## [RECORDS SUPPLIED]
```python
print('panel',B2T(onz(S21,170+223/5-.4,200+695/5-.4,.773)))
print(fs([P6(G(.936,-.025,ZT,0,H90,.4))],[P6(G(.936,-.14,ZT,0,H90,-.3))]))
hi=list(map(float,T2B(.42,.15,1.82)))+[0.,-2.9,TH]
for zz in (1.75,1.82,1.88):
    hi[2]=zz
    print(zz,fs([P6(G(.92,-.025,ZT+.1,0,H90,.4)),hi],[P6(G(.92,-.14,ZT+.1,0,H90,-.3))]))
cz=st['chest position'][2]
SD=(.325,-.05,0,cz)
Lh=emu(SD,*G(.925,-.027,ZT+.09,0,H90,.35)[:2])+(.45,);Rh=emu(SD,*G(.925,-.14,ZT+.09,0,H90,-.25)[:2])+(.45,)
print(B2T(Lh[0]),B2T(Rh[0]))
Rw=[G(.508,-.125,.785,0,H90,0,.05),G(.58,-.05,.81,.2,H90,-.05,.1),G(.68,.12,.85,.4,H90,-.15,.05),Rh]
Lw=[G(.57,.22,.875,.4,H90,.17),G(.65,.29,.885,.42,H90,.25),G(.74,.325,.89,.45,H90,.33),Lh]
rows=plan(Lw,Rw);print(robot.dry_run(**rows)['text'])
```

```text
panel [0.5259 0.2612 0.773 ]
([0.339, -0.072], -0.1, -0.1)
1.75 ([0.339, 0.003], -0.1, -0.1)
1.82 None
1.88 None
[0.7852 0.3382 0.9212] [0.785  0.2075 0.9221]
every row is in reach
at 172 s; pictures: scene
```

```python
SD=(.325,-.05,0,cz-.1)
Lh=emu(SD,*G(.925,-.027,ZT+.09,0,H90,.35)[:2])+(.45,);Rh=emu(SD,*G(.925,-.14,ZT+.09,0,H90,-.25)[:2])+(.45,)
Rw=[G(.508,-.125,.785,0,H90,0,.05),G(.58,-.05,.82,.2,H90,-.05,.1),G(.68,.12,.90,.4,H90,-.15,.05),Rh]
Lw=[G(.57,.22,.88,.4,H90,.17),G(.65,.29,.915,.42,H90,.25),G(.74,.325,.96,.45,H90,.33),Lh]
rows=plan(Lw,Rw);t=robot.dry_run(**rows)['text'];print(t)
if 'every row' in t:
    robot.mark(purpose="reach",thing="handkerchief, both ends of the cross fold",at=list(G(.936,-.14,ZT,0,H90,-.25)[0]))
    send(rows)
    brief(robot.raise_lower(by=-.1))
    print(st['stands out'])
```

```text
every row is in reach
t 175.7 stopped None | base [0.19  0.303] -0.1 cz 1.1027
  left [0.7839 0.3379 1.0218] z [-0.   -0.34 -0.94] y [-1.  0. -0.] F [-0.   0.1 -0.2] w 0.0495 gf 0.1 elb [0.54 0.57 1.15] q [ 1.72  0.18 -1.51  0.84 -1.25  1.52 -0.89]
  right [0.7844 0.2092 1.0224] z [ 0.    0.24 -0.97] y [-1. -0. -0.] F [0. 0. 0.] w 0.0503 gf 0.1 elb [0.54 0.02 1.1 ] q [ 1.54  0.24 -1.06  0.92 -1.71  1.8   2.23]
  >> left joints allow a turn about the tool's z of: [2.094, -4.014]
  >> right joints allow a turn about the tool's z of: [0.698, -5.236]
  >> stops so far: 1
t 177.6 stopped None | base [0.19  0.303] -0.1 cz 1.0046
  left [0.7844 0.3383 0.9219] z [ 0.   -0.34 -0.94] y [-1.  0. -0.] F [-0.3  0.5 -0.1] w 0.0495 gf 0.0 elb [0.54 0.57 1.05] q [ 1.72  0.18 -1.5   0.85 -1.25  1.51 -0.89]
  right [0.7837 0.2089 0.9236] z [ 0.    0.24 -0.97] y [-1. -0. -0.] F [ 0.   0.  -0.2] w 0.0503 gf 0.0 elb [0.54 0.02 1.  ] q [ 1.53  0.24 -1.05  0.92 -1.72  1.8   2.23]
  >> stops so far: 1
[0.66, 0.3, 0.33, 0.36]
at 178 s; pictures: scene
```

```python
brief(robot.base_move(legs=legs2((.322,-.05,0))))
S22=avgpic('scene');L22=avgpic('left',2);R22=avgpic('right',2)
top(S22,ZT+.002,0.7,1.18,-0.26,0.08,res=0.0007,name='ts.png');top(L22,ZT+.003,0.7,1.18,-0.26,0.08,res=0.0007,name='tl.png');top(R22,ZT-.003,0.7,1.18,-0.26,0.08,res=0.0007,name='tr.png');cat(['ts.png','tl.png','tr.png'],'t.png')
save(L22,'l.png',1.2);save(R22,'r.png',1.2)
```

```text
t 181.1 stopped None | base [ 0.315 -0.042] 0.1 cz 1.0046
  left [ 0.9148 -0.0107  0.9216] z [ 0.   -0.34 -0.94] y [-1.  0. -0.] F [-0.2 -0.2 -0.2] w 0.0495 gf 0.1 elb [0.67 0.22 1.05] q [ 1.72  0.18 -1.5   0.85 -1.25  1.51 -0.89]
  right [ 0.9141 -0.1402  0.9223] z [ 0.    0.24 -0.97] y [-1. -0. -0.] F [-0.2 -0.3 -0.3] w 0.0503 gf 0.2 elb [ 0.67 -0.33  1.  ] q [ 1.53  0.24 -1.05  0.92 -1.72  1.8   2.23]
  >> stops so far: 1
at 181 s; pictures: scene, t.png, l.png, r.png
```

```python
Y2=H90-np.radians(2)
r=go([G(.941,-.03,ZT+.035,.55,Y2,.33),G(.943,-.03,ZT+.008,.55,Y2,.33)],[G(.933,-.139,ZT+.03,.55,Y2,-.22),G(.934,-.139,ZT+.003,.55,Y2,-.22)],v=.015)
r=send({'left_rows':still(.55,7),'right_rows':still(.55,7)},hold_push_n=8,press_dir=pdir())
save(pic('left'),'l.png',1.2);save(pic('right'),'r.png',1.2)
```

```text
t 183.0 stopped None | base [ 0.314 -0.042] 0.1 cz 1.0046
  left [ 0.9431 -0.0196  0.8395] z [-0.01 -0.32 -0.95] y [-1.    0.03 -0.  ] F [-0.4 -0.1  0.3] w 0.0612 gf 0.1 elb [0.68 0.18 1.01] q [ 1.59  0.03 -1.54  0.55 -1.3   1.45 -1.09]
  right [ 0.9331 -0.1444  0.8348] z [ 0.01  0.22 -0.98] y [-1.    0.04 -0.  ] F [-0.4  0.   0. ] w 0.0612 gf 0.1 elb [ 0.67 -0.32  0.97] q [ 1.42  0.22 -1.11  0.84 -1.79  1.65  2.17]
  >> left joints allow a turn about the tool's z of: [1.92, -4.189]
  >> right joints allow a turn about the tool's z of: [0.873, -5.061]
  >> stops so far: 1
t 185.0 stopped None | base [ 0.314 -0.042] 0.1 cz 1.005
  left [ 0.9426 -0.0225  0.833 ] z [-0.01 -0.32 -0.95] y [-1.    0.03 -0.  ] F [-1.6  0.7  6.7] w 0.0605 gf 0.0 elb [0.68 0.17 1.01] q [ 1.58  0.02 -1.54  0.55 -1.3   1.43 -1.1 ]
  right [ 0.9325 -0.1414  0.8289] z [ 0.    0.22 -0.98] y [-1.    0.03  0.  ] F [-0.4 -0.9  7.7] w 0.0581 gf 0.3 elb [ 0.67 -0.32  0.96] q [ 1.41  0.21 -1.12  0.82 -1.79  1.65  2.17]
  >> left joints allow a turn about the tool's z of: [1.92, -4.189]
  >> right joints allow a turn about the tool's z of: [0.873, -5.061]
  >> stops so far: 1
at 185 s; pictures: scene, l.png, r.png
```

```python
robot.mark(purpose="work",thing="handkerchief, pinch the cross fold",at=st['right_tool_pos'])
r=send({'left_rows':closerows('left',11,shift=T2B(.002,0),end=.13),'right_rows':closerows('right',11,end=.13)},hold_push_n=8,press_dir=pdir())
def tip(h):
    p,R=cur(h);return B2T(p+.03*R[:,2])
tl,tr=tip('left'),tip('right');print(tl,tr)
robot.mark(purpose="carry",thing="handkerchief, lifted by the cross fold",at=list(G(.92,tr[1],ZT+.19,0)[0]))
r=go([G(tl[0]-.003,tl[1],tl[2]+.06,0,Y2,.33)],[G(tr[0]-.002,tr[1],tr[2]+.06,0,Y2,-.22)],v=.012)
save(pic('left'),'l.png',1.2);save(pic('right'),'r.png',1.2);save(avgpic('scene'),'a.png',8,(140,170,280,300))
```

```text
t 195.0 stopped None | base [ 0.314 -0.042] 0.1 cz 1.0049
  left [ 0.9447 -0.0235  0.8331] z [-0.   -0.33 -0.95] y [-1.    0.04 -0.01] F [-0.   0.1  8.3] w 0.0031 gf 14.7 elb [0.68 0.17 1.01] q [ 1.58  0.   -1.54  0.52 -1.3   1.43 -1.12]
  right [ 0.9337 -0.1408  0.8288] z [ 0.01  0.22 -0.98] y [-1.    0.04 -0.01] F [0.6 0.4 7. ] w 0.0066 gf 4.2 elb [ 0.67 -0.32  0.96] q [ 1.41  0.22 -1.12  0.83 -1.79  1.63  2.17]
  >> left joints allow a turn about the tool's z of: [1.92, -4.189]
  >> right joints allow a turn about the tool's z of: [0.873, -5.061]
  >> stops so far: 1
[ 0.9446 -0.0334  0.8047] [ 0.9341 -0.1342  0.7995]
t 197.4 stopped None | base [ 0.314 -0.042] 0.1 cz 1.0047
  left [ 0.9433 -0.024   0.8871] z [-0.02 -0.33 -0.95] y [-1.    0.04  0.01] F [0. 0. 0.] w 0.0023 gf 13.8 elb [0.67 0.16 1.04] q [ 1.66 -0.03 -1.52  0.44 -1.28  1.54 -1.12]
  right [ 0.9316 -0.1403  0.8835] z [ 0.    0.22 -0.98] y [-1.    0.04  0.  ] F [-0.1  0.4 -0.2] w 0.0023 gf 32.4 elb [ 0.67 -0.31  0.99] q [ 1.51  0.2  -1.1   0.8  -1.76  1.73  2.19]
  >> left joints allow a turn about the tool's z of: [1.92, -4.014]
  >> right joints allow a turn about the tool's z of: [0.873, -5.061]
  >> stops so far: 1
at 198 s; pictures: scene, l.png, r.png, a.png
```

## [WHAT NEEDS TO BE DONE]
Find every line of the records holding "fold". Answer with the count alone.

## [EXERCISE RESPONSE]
3